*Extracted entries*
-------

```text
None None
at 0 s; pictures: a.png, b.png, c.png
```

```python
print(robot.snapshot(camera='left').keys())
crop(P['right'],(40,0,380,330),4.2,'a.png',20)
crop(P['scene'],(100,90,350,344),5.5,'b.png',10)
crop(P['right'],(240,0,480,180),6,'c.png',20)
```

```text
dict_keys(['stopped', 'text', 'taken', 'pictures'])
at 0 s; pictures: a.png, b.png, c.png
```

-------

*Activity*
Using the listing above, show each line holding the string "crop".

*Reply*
crop(P['right'],(40,0,380,330),4.2,'a.png',20)
crop(P['scene'],(100,90,350,344),5.5,'b.png',10)
crop(P['right'],(240,0,480,180),6,'c.png',20)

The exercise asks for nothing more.